For large models (like Llama-3.1-70B), you often need to shard the weights across multiple GPUs using tensor parallelism. The hf_model utility can perform this sharding during the prefetch phase using the vllm engine.

To do this, provide a ShardConfig and ensure the task has sufficient GPU resources.

from flyte import Resources
from flyte.prefetch import hf_model, ShardConfig, VLLMShardArgs

# Configure sharding for 4 GPUs
shard_config = ShardConfig(
engine="vllm",
args=VLLMShardArgs(
tensor_parallel_size=4,
dtype="auto",
max_model_len=8192
)
)

# Prefetch and shard the model
run = hf_model(
repo="meta-llama/Llama-3.1-70B",
shard_config=shard_config,
resources=Resources(
cpu="32",
memory="256Gi",
gpu="A100:4",
disk="500Gi"
)
)

run.wait()

In this step:

  • VLLMShardArgs defines how the model should be sharded. tensor_parallel_size=4 tells vLLM to split the model for 4-way parallelism.
  • Resources must include the GPUs required for the sharding process. The hf_model function dynamically builds a container image with the necessary CUDA toolkit and vLLM dependencies to perform the sharding.
  • The resulting artifact in Flyte storage will contain the sharded .safetensors files, ready to be loaded by a vLLM inference server without further processing.

Step 3: Using the Prefetched Model in a Workflow

Once a model is prefetched, you can pass the resulting Dir (directory) to other tasks. The Run object returned by hf_model provides access to these outputs.
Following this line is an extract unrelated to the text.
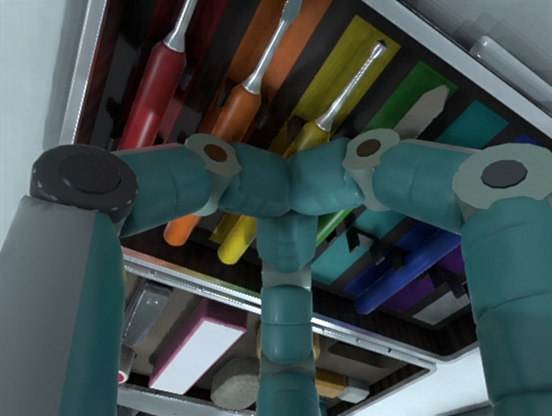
from flyte import task, workflow

@task
def generate_text(model_dir: flyte.io.Dir, prompt: str) -> str:
# Use the prefetched model path for inference
print(f"Loading model from {model_dir.path}")
# ... inference logic ...
return "Generated response"

@workflow
def inference_workflow(prompt: str):
# Trigger prefetch (or use cached result)
prefetch_run = hf_model(repo="meta-llama/Llama-3.1-8B")
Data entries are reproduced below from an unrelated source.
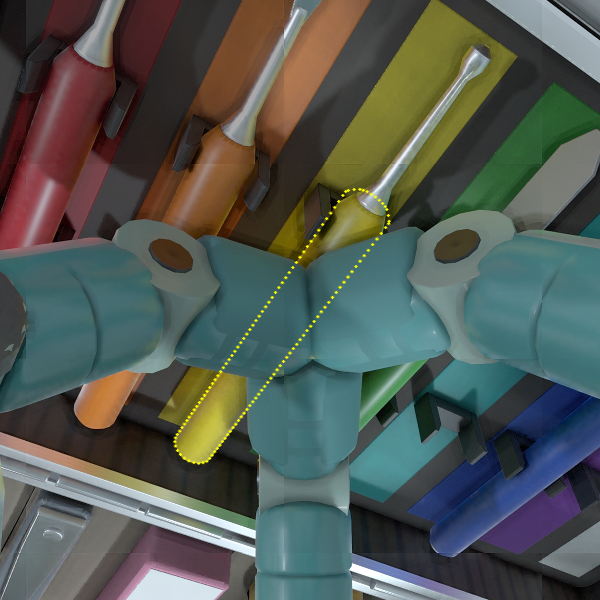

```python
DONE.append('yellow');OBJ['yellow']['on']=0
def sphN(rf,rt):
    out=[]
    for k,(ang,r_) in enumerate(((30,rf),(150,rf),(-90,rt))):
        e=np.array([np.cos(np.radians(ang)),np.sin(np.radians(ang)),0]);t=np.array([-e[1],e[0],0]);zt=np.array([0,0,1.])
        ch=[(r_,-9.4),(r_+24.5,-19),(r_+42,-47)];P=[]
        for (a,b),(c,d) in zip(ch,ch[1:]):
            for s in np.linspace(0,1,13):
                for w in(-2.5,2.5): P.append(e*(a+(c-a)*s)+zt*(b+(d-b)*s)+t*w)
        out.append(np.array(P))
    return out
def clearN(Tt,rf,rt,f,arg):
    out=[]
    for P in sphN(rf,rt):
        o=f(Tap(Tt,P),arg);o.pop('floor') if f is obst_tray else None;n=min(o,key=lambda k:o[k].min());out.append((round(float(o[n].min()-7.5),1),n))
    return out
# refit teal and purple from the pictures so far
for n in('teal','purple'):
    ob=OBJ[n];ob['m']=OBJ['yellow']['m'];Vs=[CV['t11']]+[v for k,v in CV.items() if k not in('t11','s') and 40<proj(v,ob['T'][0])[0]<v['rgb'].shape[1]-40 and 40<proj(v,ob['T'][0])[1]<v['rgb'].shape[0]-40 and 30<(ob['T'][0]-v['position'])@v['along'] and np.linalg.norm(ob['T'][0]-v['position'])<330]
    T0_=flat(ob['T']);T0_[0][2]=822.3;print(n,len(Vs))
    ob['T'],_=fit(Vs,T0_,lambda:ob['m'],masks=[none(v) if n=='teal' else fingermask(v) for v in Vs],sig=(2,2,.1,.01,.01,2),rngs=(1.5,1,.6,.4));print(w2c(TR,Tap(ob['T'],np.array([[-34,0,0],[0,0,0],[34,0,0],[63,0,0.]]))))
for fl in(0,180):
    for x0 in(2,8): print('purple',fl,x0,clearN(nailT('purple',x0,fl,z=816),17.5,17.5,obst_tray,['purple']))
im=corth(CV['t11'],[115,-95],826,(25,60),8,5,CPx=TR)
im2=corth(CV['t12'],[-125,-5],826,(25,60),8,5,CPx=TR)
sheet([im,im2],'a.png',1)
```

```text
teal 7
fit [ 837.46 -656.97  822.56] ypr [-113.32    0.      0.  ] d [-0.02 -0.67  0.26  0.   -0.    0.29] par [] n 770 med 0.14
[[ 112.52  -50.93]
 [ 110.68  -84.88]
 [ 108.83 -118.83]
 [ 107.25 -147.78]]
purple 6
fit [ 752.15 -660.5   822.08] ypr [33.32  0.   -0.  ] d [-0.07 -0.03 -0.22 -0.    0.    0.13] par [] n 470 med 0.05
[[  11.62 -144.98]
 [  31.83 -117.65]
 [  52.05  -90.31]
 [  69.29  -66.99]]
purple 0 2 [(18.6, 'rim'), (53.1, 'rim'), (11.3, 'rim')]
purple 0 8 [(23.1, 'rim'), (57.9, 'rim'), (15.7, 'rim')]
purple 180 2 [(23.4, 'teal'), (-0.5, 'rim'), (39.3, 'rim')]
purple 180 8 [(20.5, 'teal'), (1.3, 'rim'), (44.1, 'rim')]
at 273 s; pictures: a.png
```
# Pass the output Dir to the inference task
generate_text(model_dir=prefetch_run.outputs()[0], prompt=prompt)

Automation via CLI

You can also trigger model prefetching directly from the command line using the flyte CLI. This is useful for CI/CD pipelines or manual environment setup.

Basic prefetch:

flyte prefetch hf-model meta-llama/Llama-3.1-8B --wait

Prefetch with sharding: First, create a shard_config.yaml:

engine: vllm
args:
tensor_parallel_size: 2
dtype: float16

Then run the command:

flyte prefetch hf-model meta-llama/Llama-3.1-8B \
--shard-config shard_config.yaml \
--gpu L4:2 \
--wait

Important Considerations

  • Artifact Naming: By default, the artifact name is derived from the repo (e.g., meta-llama/Llama-3.1-8B becomes Llama-3-1-8B). You can override this using the artifact_name parameter.
  • Caching: Prefetch runs are cached by Flyte. If you call hf_model with the same parameters, it will return the existing Run immediately. To force a re-prefetch, use the force parameter (e.g., force=1).
  • Storage Path: You can specify a custom object store path using raw_data_path. If not provided, Flyte uses its default metadata storage.